Question

\(\lim _{x \rightarrow \infty} \frac{2 \cdot x^{1 / 2}+3 \cdot x^{1 / 3}+4 \cdot x^{1 / 4}+\ldots . .+n \cdot x^{1 / n}}{(3 x-4)^{1 / 2}+(3 x-4)^{1 / 3}+\ldots+(3 x-4)^{1 / n}}(\) here \(n \in N, n \geq 2)\) is equal to (1) \(\frac{2}{\sqrt{3}}\) (2) \(\frac{\sqrt{3}}{2}\) (3) \(\frac{1}{2}\) (4) \(\frac{1}{\sqrt{3}}\)

Short answer

The limit is \( \frac{2}{\sqrt{3}} \), which corresponds to option (1).

Step-by-step solution

Analyze the problem

Given the limit \(\lim _{x \rightarrow fty} \frac{2 \cdot x^{1 / 2}+ 3 \cdot x^{1 / 3}+ 4\cdot x^{1 / 4}+\ldots\cdot n \cdot x^{1 / n}}{(3 x-4)^{1 / 2}+(3 x-4)^{1 / 3}+\ldots+(3 x-4)^{1 / n}}\) where \( n \in \mathbb{N}, \ n \geq 2 \). The goal is to find the limit as \( x \) approaches infinity.

Simplify the numerator and denominator for large values of x

For large values of \( x \, x^{1 / 2} \) will dominate over terms like \( x^{1 / 3}, x^{1 / 4}, ... \), so we focus on the highest exponent term.

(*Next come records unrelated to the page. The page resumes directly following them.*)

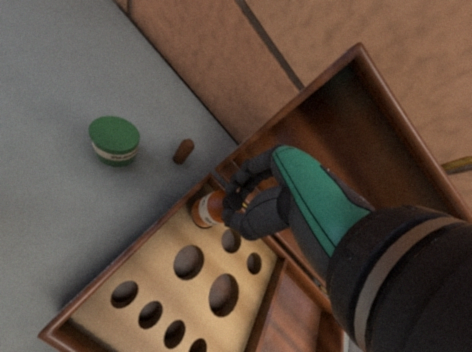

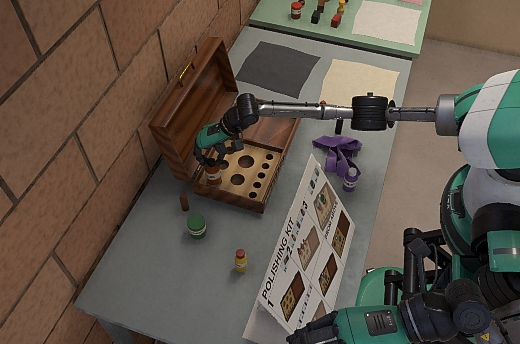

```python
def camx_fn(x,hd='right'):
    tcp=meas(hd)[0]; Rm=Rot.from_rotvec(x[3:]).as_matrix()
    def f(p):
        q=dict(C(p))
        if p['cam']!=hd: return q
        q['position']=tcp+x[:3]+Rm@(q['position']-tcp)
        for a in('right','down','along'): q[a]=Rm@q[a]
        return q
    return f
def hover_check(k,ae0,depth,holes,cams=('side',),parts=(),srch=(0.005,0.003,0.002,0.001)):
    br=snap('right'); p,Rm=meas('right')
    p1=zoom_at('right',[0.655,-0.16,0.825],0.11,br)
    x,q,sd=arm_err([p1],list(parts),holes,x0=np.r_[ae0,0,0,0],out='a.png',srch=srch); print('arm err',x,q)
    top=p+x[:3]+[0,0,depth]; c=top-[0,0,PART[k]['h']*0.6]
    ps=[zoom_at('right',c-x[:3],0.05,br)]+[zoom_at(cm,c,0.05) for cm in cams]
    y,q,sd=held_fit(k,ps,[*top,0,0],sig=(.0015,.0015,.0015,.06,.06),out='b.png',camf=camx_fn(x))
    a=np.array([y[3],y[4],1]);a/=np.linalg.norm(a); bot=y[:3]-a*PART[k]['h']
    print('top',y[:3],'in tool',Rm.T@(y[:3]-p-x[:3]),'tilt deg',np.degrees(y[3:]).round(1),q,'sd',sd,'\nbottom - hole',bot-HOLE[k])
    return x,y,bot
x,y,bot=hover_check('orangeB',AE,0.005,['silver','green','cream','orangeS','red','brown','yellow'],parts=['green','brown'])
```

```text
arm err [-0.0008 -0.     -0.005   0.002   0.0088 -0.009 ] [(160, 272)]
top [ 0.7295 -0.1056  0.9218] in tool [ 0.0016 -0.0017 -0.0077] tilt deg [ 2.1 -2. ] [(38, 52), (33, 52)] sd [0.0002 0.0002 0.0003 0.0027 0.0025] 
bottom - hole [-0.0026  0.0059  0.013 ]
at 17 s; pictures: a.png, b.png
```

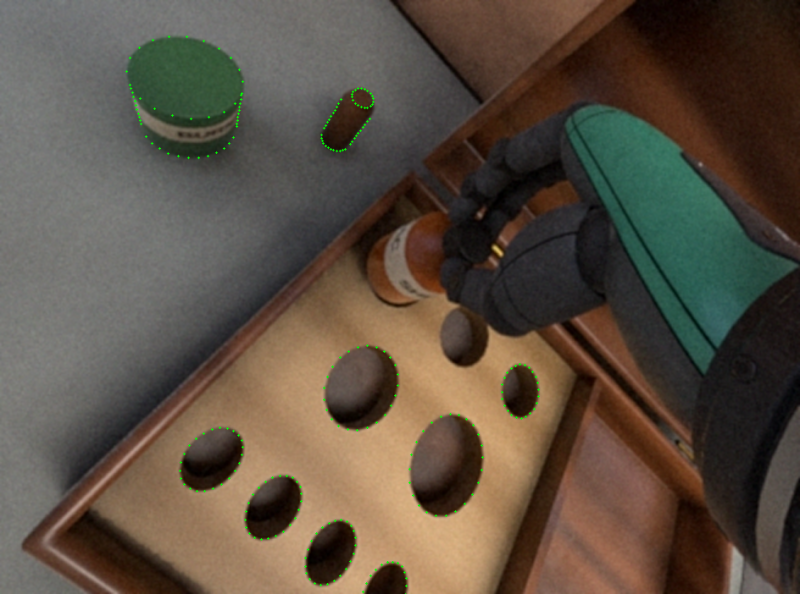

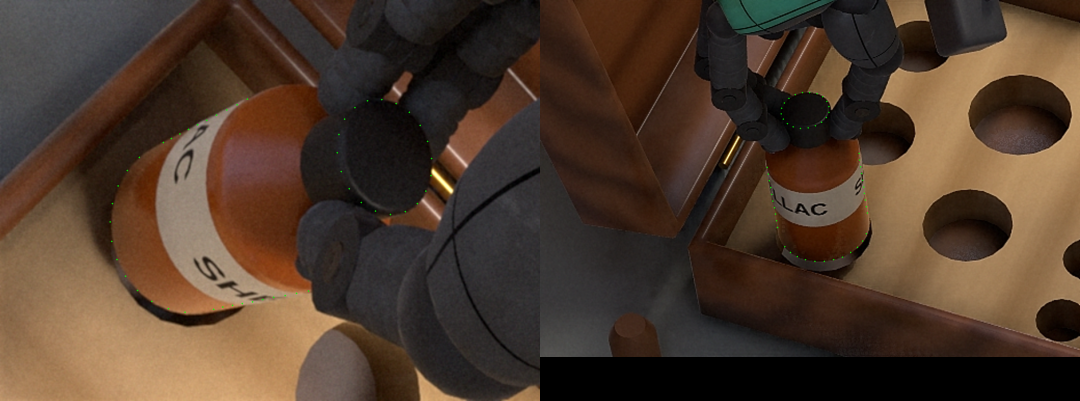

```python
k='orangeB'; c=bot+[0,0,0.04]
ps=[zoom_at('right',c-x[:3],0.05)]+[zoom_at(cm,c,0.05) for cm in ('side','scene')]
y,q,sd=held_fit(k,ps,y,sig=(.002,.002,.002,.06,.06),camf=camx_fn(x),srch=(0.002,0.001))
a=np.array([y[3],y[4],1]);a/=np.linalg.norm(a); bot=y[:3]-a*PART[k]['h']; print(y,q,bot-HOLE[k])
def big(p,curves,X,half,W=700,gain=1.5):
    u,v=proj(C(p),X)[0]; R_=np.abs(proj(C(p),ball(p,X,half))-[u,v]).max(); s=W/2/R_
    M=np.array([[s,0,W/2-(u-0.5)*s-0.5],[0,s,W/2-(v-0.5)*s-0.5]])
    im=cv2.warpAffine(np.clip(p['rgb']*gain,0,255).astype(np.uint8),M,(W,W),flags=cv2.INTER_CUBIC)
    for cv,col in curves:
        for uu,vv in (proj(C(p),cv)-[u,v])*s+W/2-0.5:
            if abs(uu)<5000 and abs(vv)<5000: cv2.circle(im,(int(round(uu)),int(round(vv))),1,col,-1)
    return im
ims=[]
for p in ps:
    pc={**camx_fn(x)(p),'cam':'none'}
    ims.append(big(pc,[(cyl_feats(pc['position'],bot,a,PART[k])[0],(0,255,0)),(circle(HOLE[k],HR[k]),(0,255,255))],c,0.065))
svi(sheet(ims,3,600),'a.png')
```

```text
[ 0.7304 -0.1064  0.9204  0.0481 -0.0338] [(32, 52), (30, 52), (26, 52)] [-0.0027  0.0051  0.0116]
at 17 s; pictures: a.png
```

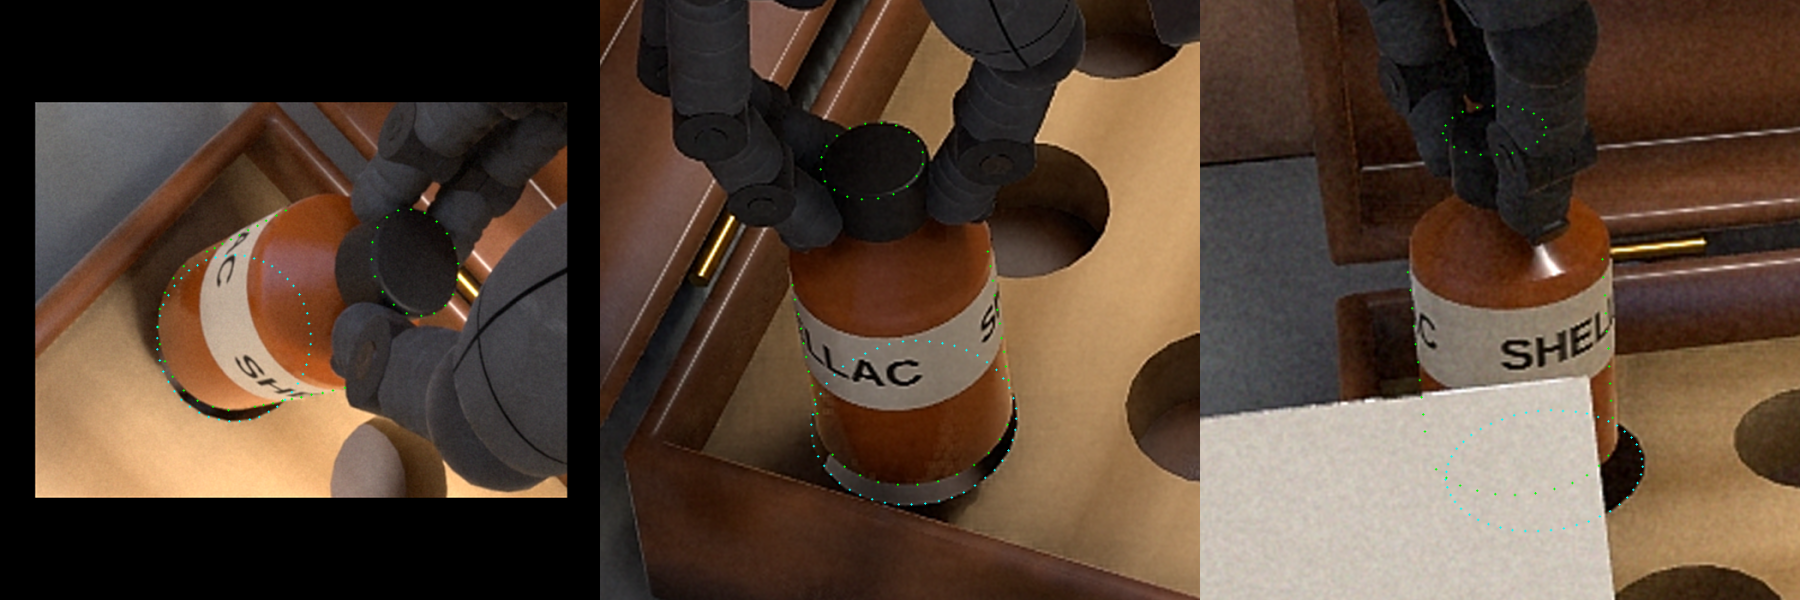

Hence, in the numerator, \( 2 \cdot x^{1/2} \) will be the leading term. Similarly, in the denominator, \( (3x-4)^{1/2} \) will dominate.

Approximate the dominant terms

For simplification, approximate \( (3x - 4)^{1/2} \approx 3^{1/2} \cdot x^{1/2} \) when \( x \) is very large. Thus, the problem reduces to: \lim _{x \rightarrow \infty} \frac{2 \cdot x^{1 / 2}}{3^{1/2} \cdot x^{1 / 2}}\.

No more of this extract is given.